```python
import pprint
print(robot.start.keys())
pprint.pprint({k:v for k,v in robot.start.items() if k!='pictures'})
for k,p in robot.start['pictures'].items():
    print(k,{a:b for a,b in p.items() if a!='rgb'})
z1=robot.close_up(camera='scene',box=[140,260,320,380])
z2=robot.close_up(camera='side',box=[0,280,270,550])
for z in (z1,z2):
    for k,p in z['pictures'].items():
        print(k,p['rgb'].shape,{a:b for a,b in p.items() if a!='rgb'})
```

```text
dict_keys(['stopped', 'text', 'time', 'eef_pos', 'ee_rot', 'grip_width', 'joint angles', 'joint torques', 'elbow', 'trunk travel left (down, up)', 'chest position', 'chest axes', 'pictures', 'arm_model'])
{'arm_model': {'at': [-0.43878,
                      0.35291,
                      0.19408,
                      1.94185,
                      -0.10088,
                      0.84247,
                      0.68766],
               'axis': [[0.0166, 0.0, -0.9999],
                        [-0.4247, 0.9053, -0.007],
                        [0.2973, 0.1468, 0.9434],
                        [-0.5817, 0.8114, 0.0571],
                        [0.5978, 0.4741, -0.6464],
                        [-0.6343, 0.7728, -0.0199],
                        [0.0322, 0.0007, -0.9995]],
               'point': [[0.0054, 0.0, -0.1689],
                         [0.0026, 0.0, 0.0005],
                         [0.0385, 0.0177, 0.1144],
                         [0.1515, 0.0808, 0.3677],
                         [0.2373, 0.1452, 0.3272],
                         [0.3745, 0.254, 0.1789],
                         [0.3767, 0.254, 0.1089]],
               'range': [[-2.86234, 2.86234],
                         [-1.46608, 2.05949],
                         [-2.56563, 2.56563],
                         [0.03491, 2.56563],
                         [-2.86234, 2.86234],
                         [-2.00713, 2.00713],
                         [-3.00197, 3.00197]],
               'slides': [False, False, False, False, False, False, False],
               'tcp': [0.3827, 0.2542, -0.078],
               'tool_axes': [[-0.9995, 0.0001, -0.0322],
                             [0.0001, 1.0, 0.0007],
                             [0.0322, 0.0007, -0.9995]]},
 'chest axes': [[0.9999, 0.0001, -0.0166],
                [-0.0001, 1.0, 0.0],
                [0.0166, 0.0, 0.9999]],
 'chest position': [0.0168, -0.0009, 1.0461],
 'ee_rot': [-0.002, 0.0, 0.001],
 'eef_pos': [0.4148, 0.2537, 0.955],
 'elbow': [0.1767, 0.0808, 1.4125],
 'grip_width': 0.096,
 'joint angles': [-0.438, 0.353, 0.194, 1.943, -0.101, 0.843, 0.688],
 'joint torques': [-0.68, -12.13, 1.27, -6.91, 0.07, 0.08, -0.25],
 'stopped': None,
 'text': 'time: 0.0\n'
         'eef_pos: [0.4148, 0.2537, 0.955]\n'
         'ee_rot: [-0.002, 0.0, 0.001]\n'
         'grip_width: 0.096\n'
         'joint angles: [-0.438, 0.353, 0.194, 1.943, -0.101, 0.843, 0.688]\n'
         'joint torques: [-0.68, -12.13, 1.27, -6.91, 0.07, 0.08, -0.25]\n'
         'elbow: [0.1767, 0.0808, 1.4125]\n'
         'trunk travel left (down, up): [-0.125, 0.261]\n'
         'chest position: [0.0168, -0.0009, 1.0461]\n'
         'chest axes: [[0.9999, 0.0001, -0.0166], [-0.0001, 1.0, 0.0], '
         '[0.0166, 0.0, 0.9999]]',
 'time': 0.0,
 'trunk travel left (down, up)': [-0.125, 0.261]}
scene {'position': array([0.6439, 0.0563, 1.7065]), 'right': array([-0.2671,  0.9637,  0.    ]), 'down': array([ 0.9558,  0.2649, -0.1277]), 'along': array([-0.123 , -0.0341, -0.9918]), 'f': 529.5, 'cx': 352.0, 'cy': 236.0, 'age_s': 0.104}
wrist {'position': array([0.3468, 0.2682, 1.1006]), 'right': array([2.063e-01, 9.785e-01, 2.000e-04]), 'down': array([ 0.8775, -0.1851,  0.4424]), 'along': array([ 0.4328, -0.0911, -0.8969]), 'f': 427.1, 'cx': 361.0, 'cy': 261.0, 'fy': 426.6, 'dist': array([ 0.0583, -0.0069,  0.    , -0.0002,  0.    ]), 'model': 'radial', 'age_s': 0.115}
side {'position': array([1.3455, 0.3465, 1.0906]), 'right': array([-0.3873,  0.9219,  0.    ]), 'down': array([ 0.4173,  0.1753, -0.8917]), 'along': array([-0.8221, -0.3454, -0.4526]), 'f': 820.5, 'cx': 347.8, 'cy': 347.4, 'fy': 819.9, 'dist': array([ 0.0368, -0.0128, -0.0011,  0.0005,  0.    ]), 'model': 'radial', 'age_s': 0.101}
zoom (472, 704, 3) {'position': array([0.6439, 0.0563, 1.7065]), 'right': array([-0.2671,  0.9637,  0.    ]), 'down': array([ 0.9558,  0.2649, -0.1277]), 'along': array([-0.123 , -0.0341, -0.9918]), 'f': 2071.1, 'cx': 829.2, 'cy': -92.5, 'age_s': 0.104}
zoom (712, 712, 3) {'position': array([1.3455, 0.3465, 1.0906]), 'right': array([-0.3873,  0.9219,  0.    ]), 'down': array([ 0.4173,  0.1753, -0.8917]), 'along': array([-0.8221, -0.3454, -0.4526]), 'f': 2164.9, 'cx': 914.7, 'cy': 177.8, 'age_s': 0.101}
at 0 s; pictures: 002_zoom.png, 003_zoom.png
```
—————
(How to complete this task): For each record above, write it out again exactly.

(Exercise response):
```python
import pprint
print(robot.start.keys())
pprint.pprint({k:v for k,v in robot.start.items() if k!='pictures'})
for k,p in robot.start['pictures'].items():
    print(k,{a:b for a,b in p.items() if a!='rgb'})
z1=robot.close_up(camera='scene',box=[140,260,320,380])
z2=robot.close_up(camera='side',box=[0,280,270,550])
for z in (z1,z2):
    for k,p in z['pictures'].items():
        print(k,p['rgb'].shape,{a:b for a,b in p.items() if a!='rgb'})
```

```text
dict_keys(['stopped', 'text', 'time', 'eef_pos', 'ee_rot', 'grip_width', 'joint angles', 'joint torques', 'elbow', 'trunk travel left (down, up)', 'chest position', 'chest axes', 'pictures', 'arm_model'])
{'arm_model': {'at': [-0.43878,
                      0.35291,
                      0.19408,
                      1.94185,
                      -0.10088,
                      0.84247,
                      0.68766],
               'axis': [[0.0166, 0.0, -0.9999],
                        [-0.4247, 0.9053, -0.007],
                        [0.2973, 0.1468, 0.9434],
                        [-0.5817, 0.8114, 0.0571],
                        [0.5978, 0.4741, -0.6464],
                        [-0.6343, 0.7728, -0.0199],
                        [0.0322, 0.0007, -0.9995]],
               'point': [[0.0054, 0.0, -0.1689],
                         [0.0026, 0.0, 0.0005],
                         [0.0385, 0.0177, 0.1144],
                         [0.1515, 0.0808, 0.3677],
                         [0.2373, 0.1452, 0.3272],
                         [0.3745, 0.254, 0.1789],
                         [0.3767, 0.254, 0.1089]],
               'range': [[-2.86234, 2.86234],
                         [-1.46608, 2.05949],
                         [-2.56563, 2.56563],
                         [0.03491, 2.56563],
                         [-2.86234, 2.86234],
                         [-2.00713, 2.00713],
                         [-3.00197, 3.00197]],
               'slides': [False, False, False, False, False, False, False],
               'tcp': [0.3827, 0.2542, -0.078],
               'tool_axes': [[-0.9995, 0.0001, -0.0322],
                             [0.0001, 1.0, 0.0007],
                             [0.0322, 0.0007, -0.9995]]},
 'chest axes': [[0.9999, 0.0001, -0.0166],
                [-0.0001, 1.0, 0.0],
                [0.0166, 0.0, 0.9999]],
 'chest position': [0.0168, -0.0009, 1.0461],
 'ee_rot': [-0.002, 0.0, 0.001],
 'eef_pos': [0.4148, 0.2537, 0.955],
 'elbow': [0.1767, 0.0808, 1.4125],
 'grip_width': 0.096,
 'joint angles': [-0.438, 0.353, 0.194, 1.943, -0.101, 0.843, 0.688],
 'joint torques': [-0.68, -12.13, 1.27, -6.91, 0.07, 0.08, -0.25],
 'stopped': None,
 'text': 'time: 0.0\n'
         'eef_pos: [0.4148, 0.2537, 0.955]\n'
         'ee_rot: [-0.002, 0.0, 0.001]\n'
         'grip_width: 0.096\n'
         'joint angles: [-0.438, 0.353, 0.194, 1.943, -0.101, 0.843, 0.688]\n'
         'joint torques: [-0.68, -12.13, 1.27, -6.91, 0.07, 0.08, -0.25]\n'
         'elbow: [0.1767, 0.0808, 1.4125]\n'
         'trunk travel left (down, up): [-0.125, 0.261]\n'
         'chest position: [0.0168, -0.0009, 1.0461]\n'
         'chest axes: [[0.9999, 0.0001, -0.0166], [-0.0001, 1.0, 0.0], '
         '[0.0166, 0.0, 0.9999]]',
 'time': 0.0,
 'trunk travel left (down, up)': [-0.125, 0.261]}
scene {'position': array([0.6439, 0.0563, 1.7065]), 'right': array([-0.2671,  0.9637,  0.    ]), 'down': array([ 0.9558,  0.2649, -0.1277]), 'along': array([-0.123 , -0.0341, -0.9918]), 'f': 529.5, 'cx': 352.0, 'cy': 236.0, 'age_s': 0.104}
wrist {'position': array([0.3468, 0.2682, 1.1006]), 'right': array([2.063e-01, 9.785e-01, 2.000e-04]), 'down': array([ 0.8775, -0.1851,  0.4424]), 'along': array([ 0.4328, -0.0911, -0.8969]), 'f': 427.1, 'cx': 361.0, 'cy': 261.0, 'fy': 426.6, 'dist': array([ 0.0583, -0.0069,  0.    , -0.0002,  0.    ]), 'model': 'radial', 'age_s': 0.115}
side {'position': array([1.3455, 0.3465, 1.0906]), 'right': array([-0.3873,  0.9219,  0.    ]), 'down': array([ 0.4173,  0.1753, -0.8917]), 'along': array([-0.8221, -0.3454, -0.4526]), 'f': 820.5, 'cx': 347.8, 'cy': 347.4, 'fy': 819.9, 'dist': array([ 0.0368, -0.0128, -0.0011,  0.0005,  0.    ]), 'model': 'radial', 'age_s': 0.101}
zoom (472, 704, 3) {'position': array([0.6439, 0.0563, 1.7065]), 'right': array([-0.2671,  0.9637,  0.    ]), 'down': array([ 0.9558,  0.2649, -0.1277]), 'along': array([-0.123 , -0.0341, -0.9918]), 'f': 2071.1, 'cx': 829.2, 'cy': -92.5, 'age_s': 0.104}
zoom (712, 712, 3) {'position': array([1.3455, 0.3465, 1.0906]), 'right': array([-0.3873,  0.9219,  0.    ]), 'down': array([ 0.4173,  0.1753, -0.8917]), 'along': array([-0.8221, -0.3454, -0.4526]), 'f': 2164.9, 'cx': 914.7, 'cy': 177.8, 'age_s': 0.101}
at 0 s; pictures: 002_zoom.png, 003_zoom.png
```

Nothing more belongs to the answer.